На одном из пальцев левой руки, поднесенной к лицу, можно разглядеть два кольца с камеями. Такие кольца во Франции не выходили из моды на протяжении всего XIX века. Пик популярности камей пришелся на правление Наполеона (сохранилась, например, тиара императрицы Жозефины), но и позже женщины носили броши, кольца и подвески с рельефами из античной истории и мифологии.
Что видели на портрете художник и его современники?
Выставленный в 1848 году портрет баронессы де Ротшильд получил два пространных отзыва — Теофиля Готье и уже упоминавшегося здесь писателя Луи Жофруа. Оба критика сошлись во мнении, что картина достойна всяческого восхищения, место ее — рядом с творениями Тинторетто и Тициана, а Бетти Ротшильд представлена как настоящая светская дама. Но к этому Готье добавляет: «и свет этот купается в атмосфере золота», а Жофруа восторгается бровями à l’orientale («на восточный манер»). Так кого же видели парижане на этом портрете? Даму высшего света — или загадочную представительницу чужого народа?
Анализируя портрет, искусствовед Кэрол Окман пришла к выводу, что и в картине, и в отзыве Жофруа проявились стереотипы, касающиеся еврейских женщин и распространенные в эпоху романтизма. Аргументами в пользу такого прочтения она считает свободную позу баронессы (которая сидит, положив ногу на ногу), присутствующие в интерьере подушки, обольстительную полуулыбку, а также слова Жофруа о «восточных» бровях и волосах цвета воронова крыла.
Ни доказать, ни опровергнуть такие догадки нельзя — но надо иметь в виду, что портрет Бетти, видимо, довольно реалистичен, и никакие «ориентальные» черты не были добавлены художником произвольно, а поза «нога на ногу» в конце XVIII — начале XIX века часто использовалась в европейских портретах — например, на портрете леди Стэнли работы Джорджа Ромни — и не может сама по себе служить знаком инаковости или восточности.
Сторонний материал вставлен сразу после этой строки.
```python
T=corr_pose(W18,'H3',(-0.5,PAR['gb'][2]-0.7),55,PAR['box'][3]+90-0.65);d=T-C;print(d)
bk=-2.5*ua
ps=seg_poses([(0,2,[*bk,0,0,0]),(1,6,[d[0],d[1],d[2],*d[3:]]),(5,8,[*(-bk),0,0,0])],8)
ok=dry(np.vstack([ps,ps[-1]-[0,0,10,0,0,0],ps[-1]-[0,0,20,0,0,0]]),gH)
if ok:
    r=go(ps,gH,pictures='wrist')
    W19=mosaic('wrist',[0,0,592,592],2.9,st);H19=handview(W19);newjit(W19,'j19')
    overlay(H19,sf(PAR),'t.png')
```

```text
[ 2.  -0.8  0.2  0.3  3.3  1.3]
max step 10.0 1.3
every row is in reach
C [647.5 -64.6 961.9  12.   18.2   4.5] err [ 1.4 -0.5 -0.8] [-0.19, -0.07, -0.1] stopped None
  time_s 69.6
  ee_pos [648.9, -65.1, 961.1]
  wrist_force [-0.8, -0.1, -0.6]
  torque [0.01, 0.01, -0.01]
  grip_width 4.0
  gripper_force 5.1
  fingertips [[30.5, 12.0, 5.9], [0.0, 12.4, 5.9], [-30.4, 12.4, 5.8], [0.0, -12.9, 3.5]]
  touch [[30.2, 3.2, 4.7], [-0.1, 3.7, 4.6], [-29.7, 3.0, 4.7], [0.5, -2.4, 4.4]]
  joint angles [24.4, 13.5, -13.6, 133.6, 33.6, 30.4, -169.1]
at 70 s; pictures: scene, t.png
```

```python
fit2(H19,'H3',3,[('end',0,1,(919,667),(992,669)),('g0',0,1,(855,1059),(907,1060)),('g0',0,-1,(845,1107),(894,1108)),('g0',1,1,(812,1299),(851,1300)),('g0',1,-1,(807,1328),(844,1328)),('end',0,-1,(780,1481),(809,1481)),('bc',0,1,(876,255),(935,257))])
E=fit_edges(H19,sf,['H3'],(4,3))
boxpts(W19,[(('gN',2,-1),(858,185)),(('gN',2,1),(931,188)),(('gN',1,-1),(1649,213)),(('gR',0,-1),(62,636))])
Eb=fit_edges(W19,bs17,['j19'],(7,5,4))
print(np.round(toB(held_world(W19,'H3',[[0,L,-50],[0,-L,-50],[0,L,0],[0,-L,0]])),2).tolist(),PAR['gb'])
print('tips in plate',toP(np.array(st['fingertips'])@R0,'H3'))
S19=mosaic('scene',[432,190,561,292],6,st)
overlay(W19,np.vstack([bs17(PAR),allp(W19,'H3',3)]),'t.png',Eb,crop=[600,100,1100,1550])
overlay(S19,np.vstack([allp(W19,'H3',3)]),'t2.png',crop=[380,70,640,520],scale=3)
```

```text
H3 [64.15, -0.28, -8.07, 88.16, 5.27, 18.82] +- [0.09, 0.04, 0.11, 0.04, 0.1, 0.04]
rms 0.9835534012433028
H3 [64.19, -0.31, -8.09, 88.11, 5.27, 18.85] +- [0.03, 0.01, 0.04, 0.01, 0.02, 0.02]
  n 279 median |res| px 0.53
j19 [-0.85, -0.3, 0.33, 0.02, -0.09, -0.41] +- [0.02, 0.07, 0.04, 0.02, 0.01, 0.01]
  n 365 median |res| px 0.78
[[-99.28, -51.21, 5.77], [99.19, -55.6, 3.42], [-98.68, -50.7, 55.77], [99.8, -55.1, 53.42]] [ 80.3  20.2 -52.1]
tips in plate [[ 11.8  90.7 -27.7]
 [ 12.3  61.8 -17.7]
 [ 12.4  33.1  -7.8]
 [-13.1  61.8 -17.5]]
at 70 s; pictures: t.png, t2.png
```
Вероятнее всего, Энгр изобразил на своем портрете именно ту женщину, какой хотела себя видеть Бетти — умудренную и изящную светскую даму, следящую за модой, понимающую, какая одежда соответствует ее общественному положению и возрасту. Как и подобает хозяйке салона, она внимательно слушает собеседника, сидя при этом в непринужденной позе. Здесь нет ничего откровенно еврейского, ничего чужого для французской культуры той эпохи. И тем не менее, зная, чей портрет перед ними, зрители того времени, возможно, не могли удержаться от вчитывания новых смыслов в образ Бетти Ротшильд. Так же, как не можем сегодня удержаться от этого и мы.